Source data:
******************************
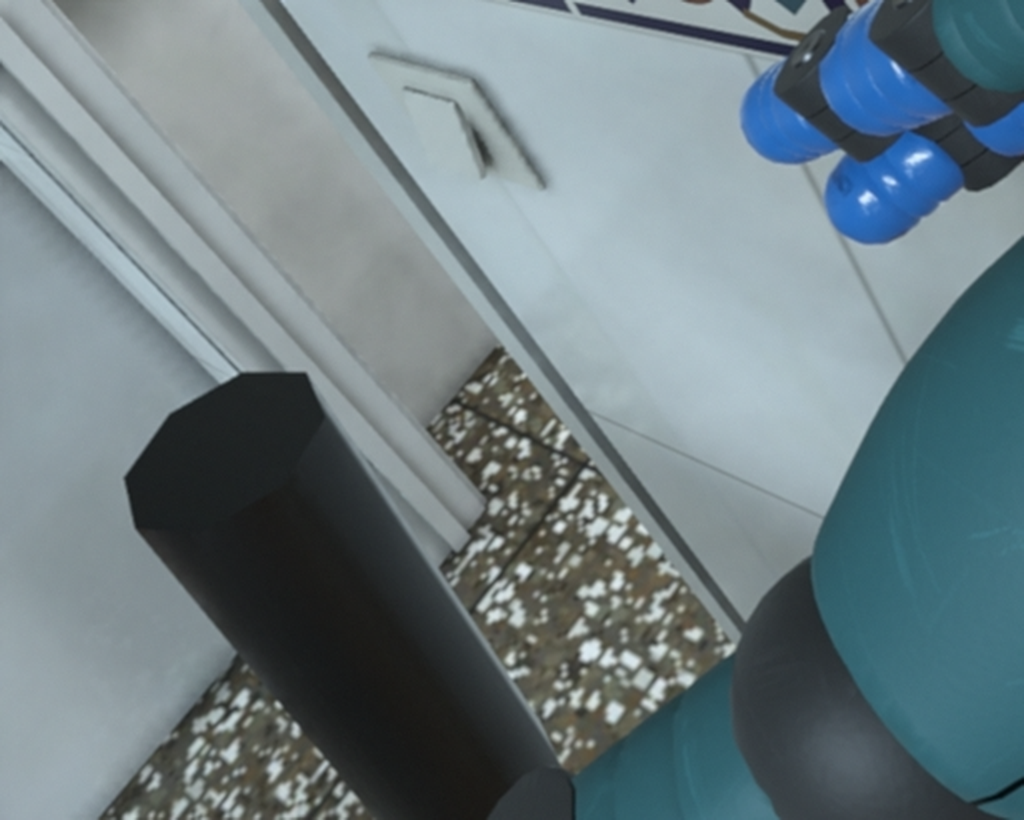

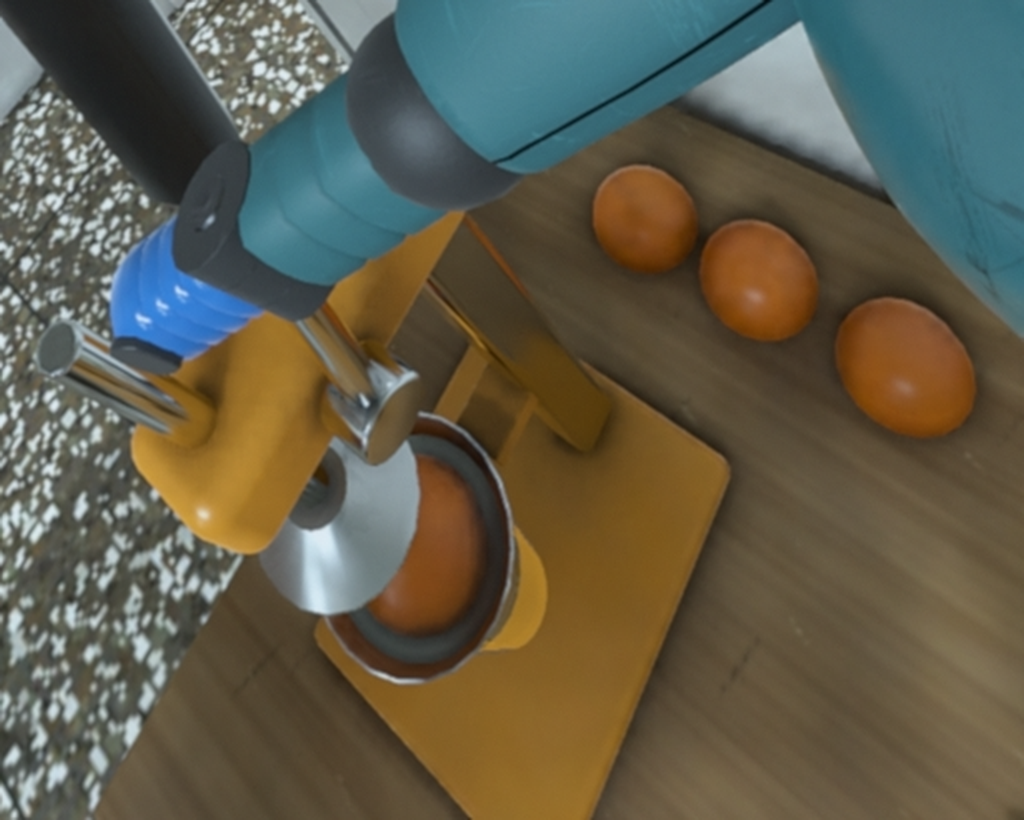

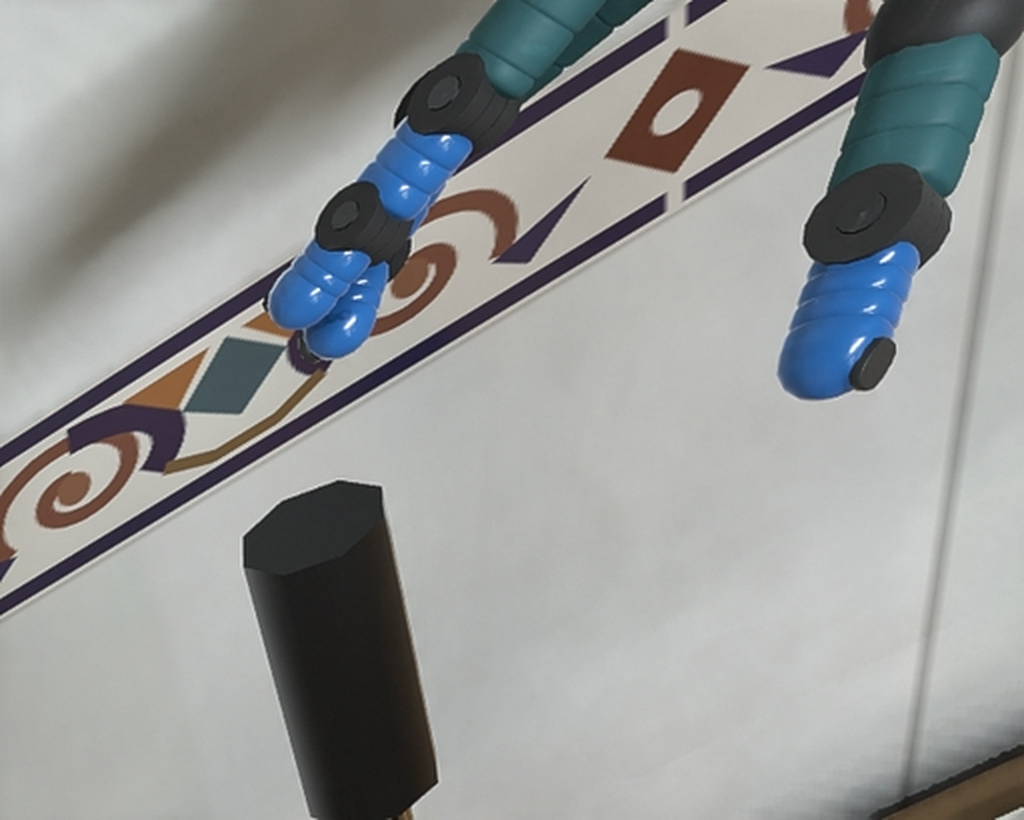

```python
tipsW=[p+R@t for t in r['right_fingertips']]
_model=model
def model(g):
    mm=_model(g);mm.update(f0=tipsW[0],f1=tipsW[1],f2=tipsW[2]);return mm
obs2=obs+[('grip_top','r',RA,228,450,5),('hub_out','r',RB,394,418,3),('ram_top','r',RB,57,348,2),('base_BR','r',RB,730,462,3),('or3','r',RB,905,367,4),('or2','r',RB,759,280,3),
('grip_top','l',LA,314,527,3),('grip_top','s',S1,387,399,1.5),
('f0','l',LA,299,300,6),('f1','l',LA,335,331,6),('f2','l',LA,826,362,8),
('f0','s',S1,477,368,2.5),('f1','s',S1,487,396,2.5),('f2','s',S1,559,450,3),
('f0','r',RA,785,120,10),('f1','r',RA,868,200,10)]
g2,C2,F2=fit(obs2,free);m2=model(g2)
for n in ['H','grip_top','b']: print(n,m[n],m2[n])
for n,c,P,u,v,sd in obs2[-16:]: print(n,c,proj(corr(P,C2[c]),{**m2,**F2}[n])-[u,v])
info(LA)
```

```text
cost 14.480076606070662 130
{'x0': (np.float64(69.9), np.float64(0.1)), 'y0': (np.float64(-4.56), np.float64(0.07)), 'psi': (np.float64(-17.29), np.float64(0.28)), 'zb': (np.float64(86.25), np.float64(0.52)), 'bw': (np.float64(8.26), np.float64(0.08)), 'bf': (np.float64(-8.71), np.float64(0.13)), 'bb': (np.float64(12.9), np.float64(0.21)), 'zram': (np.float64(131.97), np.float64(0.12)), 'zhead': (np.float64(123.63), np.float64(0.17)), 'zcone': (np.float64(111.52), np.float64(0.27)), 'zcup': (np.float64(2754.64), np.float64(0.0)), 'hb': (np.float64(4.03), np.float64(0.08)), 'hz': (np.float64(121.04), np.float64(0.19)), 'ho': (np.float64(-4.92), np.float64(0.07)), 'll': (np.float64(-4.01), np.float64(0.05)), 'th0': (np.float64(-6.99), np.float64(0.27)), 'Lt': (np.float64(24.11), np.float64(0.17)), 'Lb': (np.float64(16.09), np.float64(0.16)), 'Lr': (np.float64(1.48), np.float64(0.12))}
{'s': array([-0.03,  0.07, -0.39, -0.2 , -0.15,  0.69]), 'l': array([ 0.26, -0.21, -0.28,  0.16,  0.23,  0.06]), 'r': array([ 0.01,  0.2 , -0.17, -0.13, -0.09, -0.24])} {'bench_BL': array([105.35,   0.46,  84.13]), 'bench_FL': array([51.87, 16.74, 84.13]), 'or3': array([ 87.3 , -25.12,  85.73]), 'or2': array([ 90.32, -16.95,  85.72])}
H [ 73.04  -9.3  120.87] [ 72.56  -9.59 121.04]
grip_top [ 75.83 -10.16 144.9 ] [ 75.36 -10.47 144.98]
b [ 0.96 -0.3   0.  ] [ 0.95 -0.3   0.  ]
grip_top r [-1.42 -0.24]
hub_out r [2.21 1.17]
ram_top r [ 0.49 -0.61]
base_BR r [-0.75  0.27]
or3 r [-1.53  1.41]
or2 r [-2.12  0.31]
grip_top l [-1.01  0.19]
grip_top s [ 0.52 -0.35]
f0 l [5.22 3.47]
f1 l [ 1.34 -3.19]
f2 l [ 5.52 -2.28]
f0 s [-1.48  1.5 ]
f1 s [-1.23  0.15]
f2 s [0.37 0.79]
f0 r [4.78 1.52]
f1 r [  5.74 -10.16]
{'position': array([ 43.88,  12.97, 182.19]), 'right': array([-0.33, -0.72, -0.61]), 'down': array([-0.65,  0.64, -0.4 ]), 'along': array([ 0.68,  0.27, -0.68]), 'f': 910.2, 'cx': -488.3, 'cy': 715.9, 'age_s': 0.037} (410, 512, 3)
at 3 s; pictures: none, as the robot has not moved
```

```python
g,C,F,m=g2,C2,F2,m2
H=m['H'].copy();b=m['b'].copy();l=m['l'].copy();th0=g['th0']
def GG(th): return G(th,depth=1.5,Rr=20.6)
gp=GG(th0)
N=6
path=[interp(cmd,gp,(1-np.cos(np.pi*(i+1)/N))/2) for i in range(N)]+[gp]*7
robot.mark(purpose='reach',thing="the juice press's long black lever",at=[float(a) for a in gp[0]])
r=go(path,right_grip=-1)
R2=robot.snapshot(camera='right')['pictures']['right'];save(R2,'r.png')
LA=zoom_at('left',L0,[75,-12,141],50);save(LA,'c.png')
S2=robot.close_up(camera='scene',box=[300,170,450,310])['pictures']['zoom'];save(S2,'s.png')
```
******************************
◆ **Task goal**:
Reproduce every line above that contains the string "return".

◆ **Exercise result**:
    mm=_model(g);mm.update(f0=tipsW[0],f1=tipsW[1],f2=tipsW[2]);return mm
def GG(th): return G(th,depth=1.5,Rr=20.6)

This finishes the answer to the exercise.